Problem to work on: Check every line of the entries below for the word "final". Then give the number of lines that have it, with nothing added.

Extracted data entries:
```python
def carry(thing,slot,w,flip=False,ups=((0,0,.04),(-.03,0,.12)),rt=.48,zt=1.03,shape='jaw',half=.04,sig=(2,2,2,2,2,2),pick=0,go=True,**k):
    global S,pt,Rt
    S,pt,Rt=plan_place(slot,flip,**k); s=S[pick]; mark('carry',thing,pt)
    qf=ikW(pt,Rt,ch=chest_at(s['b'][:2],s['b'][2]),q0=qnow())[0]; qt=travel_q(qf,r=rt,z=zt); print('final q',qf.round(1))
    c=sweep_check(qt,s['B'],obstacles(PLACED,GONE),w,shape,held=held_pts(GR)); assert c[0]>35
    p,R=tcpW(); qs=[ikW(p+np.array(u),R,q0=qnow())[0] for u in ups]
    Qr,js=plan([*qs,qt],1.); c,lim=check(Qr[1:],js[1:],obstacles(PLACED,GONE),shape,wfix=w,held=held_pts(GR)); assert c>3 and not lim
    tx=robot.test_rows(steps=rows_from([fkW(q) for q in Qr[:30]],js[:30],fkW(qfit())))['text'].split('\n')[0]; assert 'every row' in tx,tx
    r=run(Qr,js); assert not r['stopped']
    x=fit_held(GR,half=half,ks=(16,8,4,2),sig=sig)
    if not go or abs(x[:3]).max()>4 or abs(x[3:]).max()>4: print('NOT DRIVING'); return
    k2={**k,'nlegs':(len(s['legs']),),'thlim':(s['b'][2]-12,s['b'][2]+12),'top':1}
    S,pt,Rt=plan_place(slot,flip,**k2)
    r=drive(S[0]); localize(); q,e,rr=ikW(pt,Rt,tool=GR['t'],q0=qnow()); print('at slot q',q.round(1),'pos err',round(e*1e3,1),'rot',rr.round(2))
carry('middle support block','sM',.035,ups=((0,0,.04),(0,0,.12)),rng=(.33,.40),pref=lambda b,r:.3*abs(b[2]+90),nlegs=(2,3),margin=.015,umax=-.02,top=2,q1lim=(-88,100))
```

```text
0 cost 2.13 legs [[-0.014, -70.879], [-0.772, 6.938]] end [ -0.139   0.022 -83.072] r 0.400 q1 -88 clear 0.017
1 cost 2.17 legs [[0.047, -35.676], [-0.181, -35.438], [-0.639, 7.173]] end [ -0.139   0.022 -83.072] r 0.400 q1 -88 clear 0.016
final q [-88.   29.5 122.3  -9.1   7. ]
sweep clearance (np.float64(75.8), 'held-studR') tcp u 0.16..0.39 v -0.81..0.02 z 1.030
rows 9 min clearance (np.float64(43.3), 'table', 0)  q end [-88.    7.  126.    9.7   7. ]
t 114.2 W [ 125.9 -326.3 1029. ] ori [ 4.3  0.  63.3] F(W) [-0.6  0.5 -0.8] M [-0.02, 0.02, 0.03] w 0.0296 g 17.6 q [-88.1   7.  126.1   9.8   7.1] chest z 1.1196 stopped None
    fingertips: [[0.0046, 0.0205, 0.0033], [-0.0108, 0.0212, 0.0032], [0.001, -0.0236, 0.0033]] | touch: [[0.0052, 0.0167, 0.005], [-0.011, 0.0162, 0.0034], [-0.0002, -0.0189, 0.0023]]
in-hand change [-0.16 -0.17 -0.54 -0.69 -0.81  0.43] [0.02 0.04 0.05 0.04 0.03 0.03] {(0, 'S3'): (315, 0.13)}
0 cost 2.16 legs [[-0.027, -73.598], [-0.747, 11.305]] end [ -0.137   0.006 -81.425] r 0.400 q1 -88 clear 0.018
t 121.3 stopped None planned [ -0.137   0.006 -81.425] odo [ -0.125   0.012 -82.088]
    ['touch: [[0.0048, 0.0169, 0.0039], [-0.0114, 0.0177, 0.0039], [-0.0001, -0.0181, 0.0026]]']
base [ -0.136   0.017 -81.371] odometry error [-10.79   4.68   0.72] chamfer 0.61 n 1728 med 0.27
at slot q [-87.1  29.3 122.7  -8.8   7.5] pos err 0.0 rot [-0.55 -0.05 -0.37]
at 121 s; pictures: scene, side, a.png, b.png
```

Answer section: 2